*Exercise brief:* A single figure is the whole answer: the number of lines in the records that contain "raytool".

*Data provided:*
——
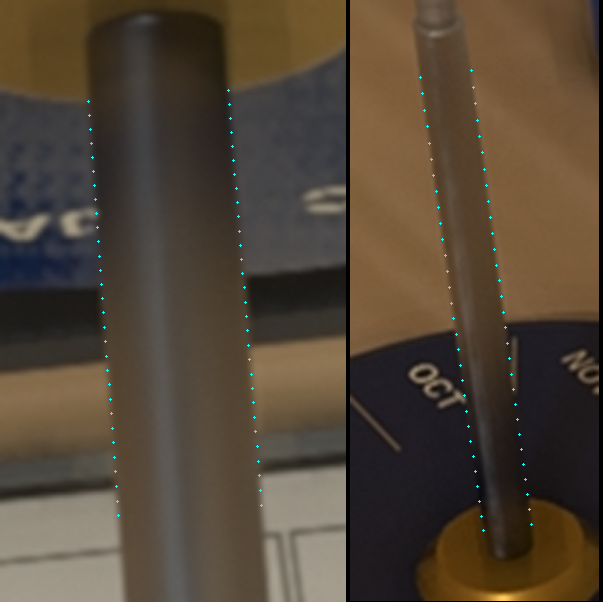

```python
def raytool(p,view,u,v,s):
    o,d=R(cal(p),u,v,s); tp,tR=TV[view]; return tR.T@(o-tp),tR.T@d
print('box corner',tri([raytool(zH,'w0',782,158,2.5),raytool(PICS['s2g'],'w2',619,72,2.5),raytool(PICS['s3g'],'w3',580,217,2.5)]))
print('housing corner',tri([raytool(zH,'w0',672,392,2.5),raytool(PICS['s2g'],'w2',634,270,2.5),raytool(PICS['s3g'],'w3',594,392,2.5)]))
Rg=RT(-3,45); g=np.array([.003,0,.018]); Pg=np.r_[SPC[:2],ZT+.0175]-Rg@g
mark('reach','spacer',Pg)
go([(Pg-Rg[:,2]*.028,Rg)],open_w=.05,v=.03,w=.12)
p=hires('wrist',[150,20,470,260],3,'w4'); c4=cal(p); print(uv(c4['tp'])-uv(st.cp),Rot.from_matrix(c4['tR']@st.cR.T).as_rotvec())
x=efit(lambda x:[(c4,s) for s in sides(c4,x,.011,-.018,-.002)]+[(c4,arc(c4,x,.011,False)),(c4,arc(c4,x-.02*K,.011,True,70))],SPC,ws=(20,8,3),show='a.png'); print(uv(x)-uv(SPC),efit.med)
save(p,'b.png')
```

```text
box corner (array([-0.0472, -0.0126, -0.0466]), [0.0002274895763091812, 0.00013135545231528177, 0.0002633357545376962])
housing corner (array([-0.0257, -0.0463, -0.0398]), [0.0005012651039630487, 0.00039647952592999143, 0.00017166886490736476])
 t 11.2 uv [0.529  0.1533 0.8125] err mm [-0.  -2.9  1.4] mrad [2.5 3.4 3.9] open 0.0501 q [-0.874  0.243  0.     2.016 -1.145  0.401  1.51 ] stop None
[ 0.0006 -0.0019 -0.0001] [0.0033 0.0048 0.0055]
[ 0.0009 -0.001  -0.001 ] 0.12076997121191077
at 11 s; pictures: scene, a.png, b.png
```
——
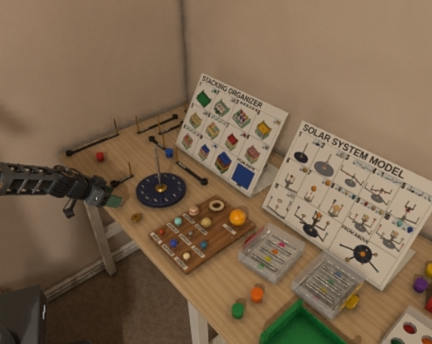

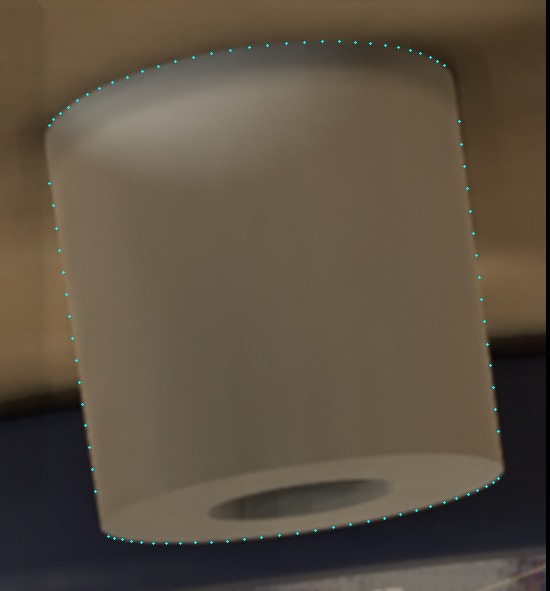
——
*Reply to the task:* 3